Воробьев стыдливо потупился.
– Я, Лизавета Васильевна, теперь больше божественные книги читаю. Мне их Петр Чикомасов дает. И узнал я из них, Лиза, сколько на Руси жен-великомучениц было. Ой, сколько! А мы всё: бабы, бабы! Дуры, мол. А выходит, дураки-то мы. Эх, знал бы я о том, когда ты еще живой была! Да я бы молился на тебя! Я сейчас на тебя и молюсь. Петька запрещает, говорит, что я не на тебя, а за тебя молиться должен. Я все равно молюсь. Вроде святой ты для меня. А я так думаю, что святая ты и есть! – Воробьев стукнул кулаком по березовой скамье, словно вогнал невидимый гвоздь.

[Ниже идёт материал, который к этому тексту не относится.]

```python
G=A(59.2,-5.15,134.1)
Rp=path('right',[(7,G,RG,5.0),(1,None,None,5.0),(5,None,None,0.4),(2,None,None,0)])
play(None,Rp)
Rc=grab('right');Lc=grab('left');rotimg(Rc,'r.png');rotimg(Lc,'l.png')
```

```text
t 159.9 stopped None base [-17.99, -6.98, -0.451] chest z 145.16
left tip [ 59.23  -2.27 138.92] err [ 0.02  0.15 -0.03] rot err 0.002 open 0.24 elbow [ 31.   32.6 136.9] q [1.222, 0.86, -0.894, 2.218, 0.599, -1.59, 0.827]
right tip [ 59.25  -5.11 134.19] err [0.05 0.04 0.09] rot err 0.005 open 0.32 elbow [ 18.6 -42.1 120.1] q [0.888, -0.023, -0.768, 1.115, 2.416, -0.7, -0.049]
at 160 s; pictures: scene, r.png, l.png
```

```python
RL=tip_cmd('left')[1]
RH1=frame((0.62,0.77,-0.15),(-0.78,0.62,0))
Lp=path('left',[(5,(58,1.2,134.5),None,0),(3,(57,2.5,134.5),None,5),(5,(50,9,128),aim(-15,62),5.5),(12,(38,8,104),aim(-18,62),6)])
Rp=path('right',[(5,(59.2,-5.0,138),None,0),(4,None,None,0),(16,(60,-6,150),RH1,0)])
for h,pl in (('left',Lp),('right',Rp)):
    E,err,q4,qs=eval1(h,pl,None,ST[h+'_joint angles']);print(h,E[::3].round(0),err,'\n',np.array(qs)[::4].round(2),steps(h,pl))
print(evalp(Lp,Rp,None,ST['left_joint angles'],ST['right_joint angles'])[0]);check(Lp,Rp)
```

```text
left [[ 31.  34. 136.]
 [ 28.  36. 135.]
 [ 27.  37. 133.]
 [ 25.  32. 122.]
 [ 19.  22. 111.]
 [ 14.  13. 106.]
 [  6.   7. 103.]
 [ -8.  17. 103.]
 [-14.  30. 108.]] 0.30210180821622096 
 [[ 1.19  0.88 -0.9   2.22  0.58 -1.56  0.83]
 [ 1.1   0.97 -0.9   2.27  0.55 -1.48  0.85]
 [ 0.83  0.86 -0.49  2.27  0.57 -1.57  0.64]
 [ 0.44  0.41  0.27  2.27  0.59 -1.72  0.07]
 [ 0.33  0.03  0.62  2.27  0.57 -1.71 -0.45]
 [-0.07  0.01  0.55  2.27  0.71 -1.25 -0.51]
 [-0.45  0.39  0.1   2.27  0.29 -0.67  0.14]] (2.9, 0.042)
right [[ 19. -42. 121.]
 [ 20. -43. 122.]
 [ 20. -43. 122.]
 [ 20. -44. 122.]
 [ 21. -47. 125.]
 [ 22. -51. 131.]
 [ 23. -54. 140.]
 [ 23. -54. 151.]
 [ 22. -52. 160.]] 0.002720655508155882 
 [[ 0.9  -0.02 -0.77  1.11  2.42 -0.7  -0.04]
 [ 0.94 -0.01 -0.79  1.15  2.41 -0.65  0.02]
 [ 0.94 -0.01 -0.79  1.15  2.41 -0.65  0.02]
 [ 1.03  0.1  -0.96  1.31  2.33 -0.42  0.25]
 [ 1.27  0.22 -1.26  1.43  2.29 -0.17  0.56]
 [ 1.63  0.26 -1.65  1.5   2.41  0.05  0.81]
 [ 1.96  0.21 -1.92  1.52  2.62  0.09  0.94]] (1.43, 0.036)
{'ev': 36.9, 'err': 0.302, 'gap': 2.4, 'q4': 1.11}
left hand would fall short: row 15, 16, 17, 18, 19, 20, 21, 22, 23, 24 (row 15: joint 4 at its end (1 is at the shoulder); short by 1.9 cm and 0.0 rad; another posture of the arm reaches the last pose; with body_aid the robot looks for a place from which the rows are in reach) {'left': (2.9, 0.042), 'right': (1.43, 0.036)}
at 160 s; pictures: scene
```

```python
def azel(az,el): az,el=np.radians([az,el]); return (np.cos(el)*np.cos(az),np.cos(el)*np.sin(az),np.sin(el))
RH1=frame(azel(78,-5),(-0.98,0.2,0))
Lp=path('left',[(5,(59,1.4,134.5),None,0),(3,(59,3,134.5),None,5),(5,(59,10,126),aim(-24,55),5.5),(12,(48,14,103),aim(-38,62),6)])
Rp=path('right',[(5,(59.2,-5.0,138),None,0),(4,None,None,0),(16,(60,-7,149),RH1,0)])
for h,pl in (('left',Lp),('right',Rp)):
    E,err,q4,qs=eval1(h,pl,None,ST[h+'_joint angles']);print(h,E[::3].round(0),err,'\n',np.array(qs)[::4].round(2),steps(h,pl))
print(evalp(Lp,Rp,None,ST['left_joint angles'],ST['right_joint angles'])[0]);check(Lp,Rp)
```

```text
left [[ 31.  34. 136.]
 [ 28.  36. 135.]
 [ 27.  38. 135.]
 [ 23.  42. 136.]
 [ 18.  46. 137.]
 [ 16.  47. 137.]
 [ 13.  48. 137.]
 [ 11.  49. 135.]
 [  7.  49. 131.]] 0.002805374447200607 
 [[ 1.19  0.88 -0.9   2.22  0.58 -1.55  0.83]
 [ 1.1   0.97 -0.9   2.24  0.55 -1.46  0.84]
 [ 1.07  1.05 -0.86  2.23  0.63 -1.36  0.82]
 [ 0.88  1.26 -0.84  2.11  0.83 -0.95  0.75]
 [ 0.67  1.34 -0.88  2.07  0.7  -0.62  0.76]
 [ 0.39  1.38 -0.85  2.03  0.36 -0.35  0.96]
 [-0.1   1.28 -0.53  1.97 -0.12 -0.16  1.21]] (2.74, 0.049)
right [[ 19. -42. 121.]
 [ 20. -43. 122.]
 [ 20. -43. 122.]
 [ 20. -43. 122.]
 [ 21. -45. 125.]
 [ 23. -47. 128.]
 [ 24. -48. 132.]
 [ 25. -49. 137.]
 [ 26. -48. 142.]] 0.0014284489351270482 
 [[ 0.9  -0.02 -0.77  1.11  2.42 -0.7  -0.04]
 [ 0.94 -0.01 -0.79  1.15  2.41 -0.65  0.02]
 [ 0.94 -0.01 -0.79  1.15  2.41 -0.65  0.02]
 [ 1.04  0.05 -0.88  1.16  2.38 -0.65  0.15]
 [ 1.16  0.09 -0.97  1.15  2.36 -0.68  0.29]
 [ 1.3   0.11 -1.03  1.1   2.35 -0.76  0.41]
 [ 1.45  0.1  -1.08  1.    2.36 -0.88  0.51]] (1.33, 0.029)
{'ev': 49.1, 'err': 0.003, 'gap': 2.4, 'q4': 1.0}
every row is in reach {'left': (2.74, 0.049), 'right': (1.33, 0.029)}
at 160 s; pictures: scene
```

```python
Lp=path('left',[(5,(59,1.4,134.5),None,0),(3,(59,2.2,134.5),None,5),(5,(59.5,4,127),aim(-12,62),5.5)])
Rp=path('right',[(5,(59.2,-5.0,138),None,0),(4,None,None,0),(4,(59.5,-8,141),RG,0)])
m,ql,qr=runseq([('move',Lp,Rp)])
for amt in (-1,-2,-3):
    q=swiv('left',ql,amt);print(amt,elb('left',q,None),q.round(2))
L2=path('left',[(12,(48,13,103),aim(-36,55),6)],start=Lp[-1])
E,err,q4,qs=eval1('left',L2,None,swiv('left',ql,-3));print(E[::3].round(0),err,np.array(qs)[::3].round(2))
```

– Покажись, Лизонька! – тихо попросил он. – Поговори со мной! Присох я к тебе, как эта смола на кресте. Попробуешь оторвать, только размажешь. Нет меня без тебя, Лизонька, совсем нет! И не сдохну я, пока с тобой не поговорю! А не то…
Голубые глаза Воробья угрожающе сузились.
– А не то руки на себя наложу! Петька сказал, самоубийц не отпевают. А раз не отпевают, стану я мыкаться по земле, как ты. По пятам за тобой ходить буду. Следы ножек твоих целовать. Надоем тебе хуже смерти…
Воробьев вдруг заплакал и плакал долго, стонал, вскрикивал что-то грудным голосом, как баба, побитая мужем. Из степенного мужичка, решившего провести выходной день в тверезом виде, он превратился в жалкое, обиженное существо неизвестного пола, в котором было даже что-то противное. Но если бы кто-то заглянул в его закрытое ладонями лицо, он с изумлением обнаружил бы, что Воробьев не плачет, а только прикидывается и при этом зорко посматривает сквозь неплотно сжатые пальцы на могилу и крест.
Наконец он затих и отнял руки от лица. Встал, одернул старый, но еще крепкий пиджачок, выпустил поверх него уголки воротничка белой сорочки и откашлялся.
– Значит так, Лизавета свет Васильевна. Не желаете показаться, и не желайте. С жизнью своей ради вас я расставаться не стану, а только знайте, что как вы при жизни своей сердце мне на куски разрывали, так и теперь мучаете. И этого, между прочим, Лизавета свет Васильевна, Бог вам не простит. Шпионить за вами я больше не буду. А может так быть, что и увидите вы меня здесь не раньше, чем через пять лет. Потому как иду я ради вас на государственное преступление. На поджог социалистической собственности. Прощайте…
По-военному коротко отдав могиле поклон, Воробьев повернулся и пошагал к пролому в кладбищенской ограде.
Через два часа он подъехал на мотоцикле к малютовской «стекляшке», купил бутылку самой дешевой водки и попросил продавщицу присмотреть за транспортом. Еще через два часа все малютовцы высыпали на улицы: жарко горел краеведческий музей. Он полыхал неестественно мощно, выбрасывая снопы черного вонючего дыма, словно подожженная нефтяная скважина. Ни пожарные, ни прибежавшие на место события мужики с бабами не могли даже подойти поближе, таким чудовищным жаром несло от пламени. Музей сгорел быстро, чудом не тронув огнем главный барский дом – только слегка закоптились его старые каменные стены…
Хотел бежать на пожар и Петр Чикомасов, но отец Тихон властным жестом его остановил.
– Сгорит ведь! – удивленно воскликнул Петр Иванович.
– Пускай сгорит, – странно улыбнулся старец. – Это я Геннадия попросил.
– Вы?! – изумился священник. – Но зачем?!
– Не твоего ума дело.
Петр Иванович руками развел. А старец, стоя возле окна и глядя на зарево пожара, хитро улыбался.
– Ну что, получил, змееныш? – говорил он. – Огнем твои кладки выжигать будем! Добро пожаловать на пепелище, Родион, сын мой блудный!